= Paul R. Jones =

American activist (1928–2010)

Paul Raymond Jones (June 1, 1928 – January 26, 2010) was an American collector of African American art.

Jones, one of five children of Will and Ella Jones, grew up in Muscoda, a Tennessee Coal, Iron and Railroad Company mining camp near Bessemer, Alabama. After his mother formed a favorable impression of Northern schools while visiting the 1939 New York World's Fair, he was sent off to continue his education there. He returned to Alabama during high school and attended Alabama State University on scholarship. He was elected president of his freshman class and played on the Bulldogs football team. After two years he decided to pursue the study of law.
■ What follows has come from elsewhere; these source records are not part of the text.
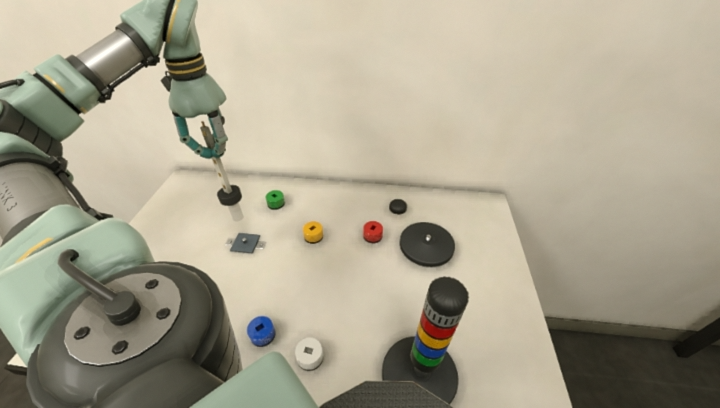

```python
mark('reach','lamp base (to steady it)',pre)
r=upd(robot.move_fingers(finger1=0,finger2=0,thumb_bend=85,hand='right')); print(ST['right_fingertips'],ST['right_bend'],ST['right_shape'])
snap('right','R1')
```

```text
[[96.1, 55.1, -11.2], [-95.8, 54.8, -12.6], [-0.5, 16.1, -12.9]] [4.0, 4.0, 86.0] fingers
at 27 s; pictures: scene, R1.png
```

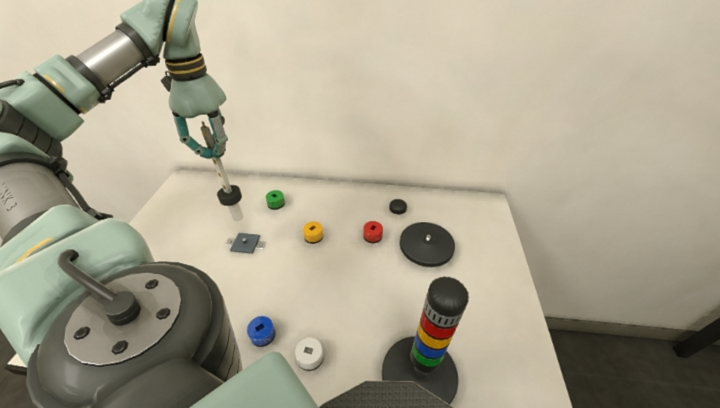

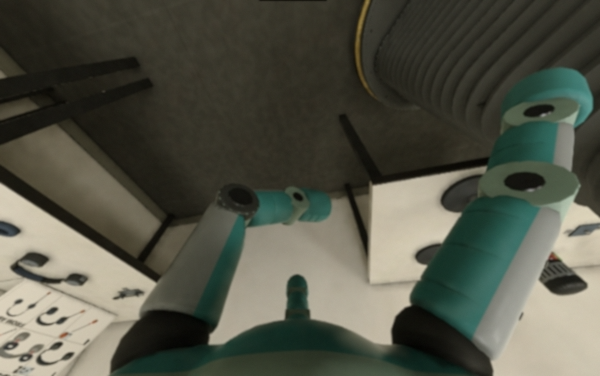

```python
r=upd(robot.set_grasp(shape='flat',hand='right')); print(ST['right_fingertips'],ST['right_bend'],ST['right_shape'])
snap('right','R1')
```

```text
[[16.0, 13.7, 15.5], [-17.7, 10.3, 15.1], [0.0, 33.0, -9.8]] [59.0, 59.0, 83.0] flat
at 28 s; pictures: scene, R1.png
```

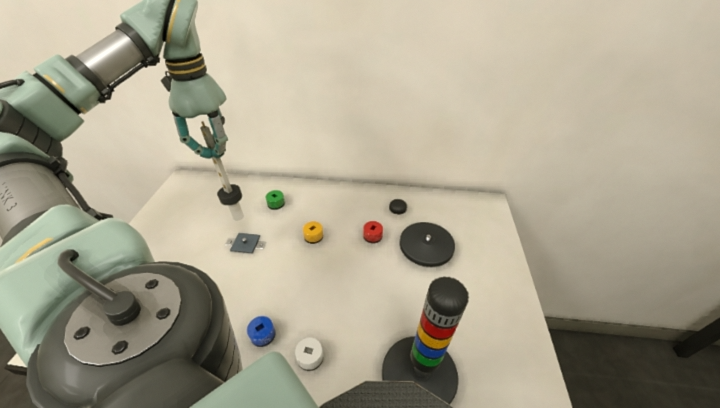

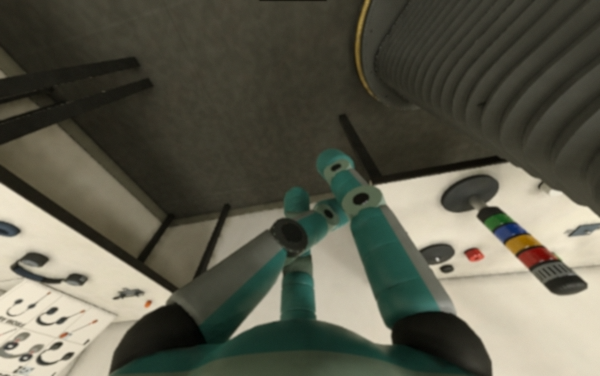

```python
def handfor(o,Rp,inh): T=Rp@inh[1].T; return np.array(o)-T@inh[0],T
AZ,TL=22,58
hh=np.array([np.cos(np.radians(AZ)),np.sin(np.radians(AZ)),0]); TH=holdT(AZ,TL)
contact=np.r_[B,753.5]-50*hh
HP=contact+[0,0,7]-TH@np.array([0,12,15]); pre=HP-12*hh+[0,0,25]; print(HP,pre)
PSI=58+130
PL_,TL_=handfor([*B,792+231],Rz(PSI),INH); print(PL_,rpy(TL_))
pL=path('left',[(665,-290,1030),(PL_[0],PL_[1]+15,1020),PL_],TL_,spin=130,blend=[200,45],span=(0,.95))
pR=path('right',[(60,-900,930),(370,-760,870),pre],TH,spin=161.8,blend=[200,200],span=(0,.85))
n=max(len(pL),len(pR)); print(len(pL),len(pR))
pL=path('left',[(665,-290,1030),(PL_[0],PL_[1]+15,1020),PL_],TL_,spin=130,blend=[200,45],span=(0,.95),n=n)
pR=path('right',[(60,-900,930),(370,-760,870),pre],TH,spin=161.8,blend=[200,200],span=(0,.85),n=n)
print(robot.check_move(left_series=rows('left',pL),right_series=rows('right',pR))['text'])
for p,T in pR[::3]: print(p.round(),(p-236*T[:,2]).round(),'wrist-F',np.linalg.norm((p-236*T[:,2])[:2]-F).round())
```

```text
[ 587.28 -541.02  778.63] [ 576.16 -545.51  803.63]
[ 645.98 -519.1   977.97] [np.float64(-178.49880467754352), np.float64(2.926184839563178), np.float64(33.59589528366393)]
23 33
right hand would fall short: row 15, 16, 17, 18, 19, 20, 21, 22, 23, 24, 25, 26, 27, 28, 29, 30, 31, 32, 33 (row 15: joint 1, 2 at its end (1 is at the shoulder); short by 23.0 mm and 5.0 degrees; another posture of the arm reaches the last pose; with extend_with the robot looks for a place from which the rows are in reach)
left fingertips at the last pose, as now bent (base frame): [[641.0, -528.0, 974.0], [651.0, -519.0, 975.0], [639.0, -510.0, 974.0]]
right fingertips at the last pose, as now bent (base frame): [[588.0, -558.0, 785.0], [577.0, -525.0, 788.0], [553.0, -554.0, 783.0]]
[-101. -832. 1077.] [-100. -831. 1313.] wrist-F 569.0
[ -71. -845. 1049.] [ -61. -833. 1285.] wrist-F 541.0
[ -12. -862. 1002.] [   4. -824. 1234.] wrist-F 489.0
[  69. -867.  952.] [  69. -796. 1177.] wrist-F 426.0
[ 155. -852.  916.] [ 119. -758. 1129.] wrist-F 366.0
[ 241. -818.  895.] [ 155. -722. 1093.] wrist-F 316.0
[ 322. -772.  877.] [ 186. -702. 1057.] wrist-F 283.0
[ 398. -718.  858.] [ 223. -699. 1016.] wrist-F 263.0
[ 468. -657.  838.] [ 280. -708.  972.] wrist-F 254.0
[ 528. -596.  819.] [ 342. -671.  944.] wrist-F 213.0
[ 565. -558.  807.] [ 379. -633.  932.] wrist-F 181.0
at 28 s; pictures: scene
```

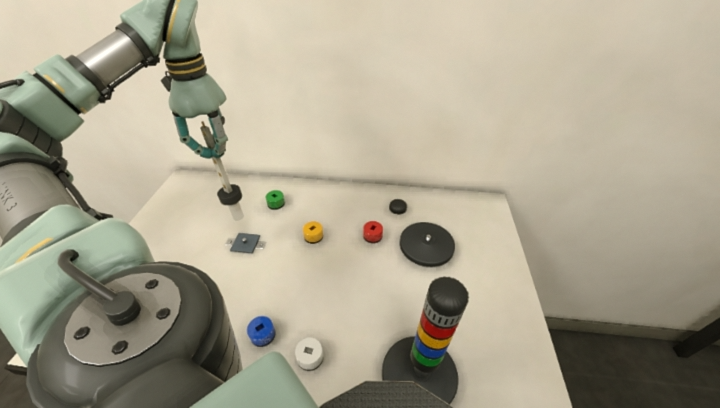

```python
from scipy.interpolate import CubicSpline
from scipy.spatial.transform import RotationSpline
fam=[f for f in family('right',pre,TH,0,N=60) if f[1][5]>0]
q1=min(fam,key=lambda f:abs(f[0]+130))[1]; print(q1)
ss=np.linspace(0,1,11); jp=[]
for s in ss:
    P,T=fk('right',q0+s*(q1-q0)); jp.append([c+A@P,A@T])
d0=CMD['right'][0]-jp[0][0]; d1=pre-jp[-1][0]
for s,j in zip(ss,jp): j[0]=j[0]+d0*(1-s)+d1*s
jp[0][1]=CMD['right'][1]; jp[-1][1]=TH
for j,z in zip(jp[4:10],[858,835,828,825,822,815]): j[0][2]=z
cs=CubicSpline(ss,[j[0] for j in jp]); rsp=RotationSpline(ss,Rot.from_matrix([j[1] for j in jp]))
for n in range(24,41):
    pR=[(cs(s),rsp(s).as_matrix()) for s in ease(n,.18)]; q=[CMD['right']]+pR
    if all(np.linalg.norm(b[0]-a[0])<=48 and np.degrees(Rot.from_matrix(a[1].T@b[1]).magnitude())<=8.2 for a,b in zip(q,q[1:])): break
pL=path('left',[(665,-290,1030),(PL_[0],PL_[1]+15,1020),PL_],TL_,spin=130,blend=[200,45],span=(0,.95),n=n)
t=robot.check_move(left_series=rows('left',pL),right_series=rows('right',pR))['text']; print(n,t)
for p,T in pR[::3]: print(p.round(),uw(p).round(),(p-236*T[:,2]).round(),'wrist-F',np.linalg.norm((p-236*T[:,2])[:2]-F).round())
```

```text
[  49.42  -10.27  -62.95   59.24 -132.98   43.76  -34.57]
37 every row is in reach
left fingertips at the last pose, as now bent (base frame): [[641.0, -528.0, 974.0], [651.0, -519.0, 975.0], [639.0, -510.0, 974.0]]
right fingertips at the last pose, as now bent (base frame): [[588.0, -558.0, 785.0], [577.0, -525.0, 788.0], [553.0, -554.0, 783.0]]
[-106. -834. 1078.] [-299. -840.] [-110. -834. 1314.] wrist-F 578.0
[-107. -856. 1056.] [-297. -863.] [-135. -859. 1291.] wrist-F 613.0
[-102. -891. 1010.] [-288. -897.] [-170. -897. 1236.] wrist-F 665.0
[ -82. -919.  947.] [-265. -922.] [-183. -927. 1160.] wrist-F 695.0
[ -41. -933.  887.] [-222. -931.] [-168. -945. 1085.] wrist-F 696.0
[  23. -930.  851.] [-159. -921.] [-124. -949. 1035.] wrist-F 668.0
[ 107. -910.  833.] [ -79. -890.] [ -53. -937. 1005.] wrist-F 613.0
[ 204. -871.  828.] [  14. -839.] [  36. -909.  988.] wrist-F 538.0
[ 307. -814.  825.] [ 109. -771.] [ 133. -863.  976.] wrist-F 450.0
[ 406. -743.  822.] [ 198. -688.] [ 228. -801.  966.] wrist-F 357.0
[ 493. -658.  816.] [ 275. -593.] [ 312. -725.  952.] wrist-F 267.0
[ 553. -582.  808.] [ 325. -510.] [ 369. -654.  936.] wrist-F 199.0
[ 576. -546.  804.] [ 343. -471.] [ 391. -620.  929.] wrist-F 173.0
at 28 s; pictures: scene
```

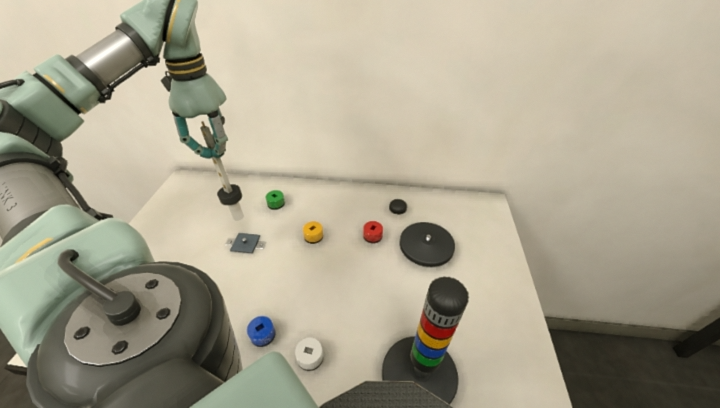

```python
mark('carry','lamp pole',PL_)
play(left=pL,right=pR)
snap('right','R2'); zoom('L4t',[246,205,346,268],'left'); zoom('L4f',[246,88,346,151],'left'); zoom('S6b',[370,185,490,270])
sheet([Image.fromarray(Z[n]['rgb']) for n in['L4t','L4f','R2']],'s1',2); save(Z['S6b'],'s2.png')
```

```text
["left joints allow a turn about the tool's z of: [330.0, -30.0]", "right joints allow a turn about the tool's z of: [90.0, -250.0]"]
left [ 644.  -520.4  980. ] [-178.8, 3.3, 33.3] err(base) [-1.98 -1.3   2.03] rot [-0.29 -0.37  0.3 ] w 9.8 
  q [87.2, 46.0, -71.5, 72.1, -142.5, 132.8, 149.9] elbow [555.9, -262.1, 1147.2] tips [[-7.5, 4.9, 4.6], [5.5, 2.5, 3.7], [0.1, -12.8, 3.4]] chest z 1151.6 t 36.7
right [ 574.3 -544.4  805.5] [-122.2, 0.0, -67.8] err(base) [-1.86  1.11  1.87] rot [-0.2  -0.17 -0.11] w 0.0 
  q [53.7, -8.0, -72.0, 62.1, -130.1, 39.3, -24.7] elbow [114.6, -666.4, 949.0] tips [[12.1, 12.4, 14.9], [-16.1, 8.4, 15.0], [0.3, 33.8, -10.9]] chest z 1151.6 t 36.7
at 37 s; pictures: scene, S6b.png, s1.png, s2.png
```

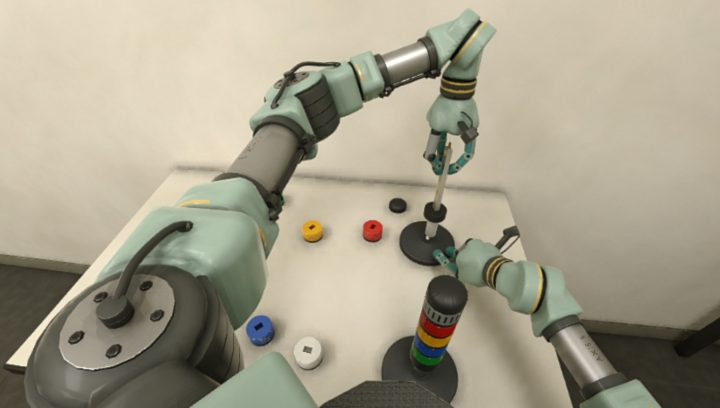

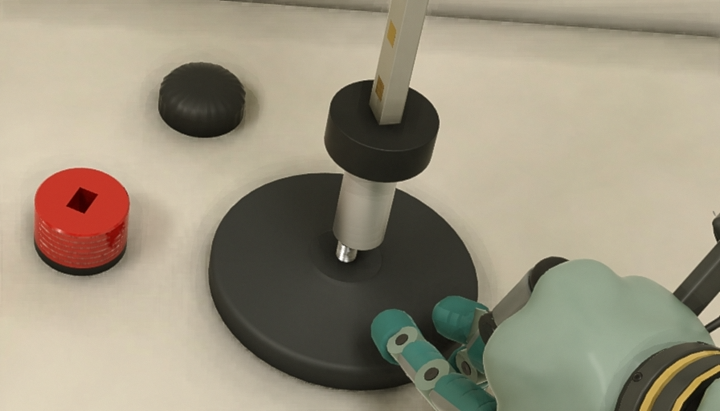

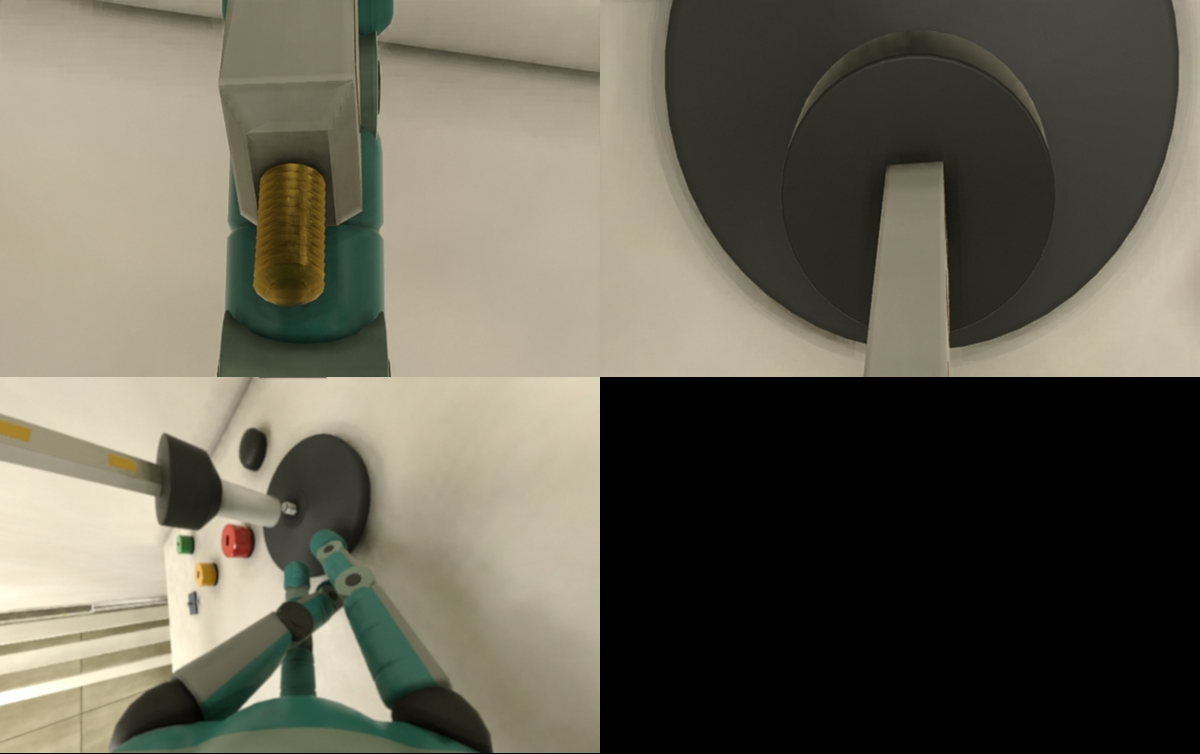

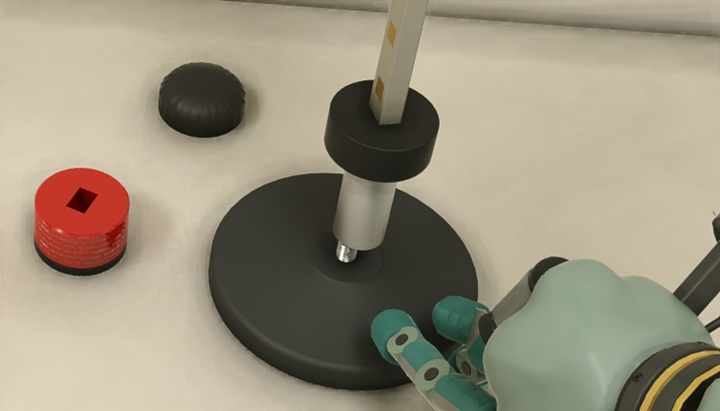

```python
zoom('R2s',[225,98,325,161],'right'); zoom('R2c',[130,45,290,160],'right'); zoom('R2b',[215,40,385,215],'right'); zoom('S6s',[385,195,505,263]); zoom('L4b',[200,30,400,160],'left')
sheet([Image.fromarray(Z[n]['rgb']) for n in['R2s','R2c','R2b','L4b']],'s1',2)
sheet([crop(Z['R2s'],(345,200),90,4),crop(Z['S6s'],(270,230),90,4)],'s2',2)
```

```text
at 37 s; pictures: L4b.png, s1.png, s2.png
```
He transferred to Howard University in Washington D. C. to complete his undergraduate studies. His application to the University of Alabama Law School in 1949 was officially discouraged on the basis of race. He completed a year of graduate work at Howard before returning to Bessemer.

In the 1960s, Jones was part of the "Birmingham Interracial Committee" of the "Jefferson County Coordinating Council for Social Forces" and later worked for the United States Department of Justice on Civil Rights issues and later the Department of Housing and Urban Development, where he was recognized for his work on the Model Cities Program. He also served as deputy director of the Peace Corps in Thailand.

In the early 1960s, Jones was inspired by the annual African-American art shows organized by Hale Woodruff at Atlanta University. He began collecting works by African-American artists, often befriending the younger artists from whom he purchased works. He hosted receptions at his home to encourage colleagues to purchase art and put pressure on galleries and museums to recognize African-American artwork.

Jones eventually amassed an important collection with over 2,000 pieces. A selection of his collection made its public debut in a 1993 exhibition at the University of Delaware. In 2001 Jones donated hundreds of the more valuable works to that University with several stipulations for how the school should leverage it to provide more opportunities for black students and art professionals. In 2008 he donated most of his remaining collection, 1,700 works, to the University of Alabama.

Jones, who lived in Atlanta, died in January 2010. He was survived by a son.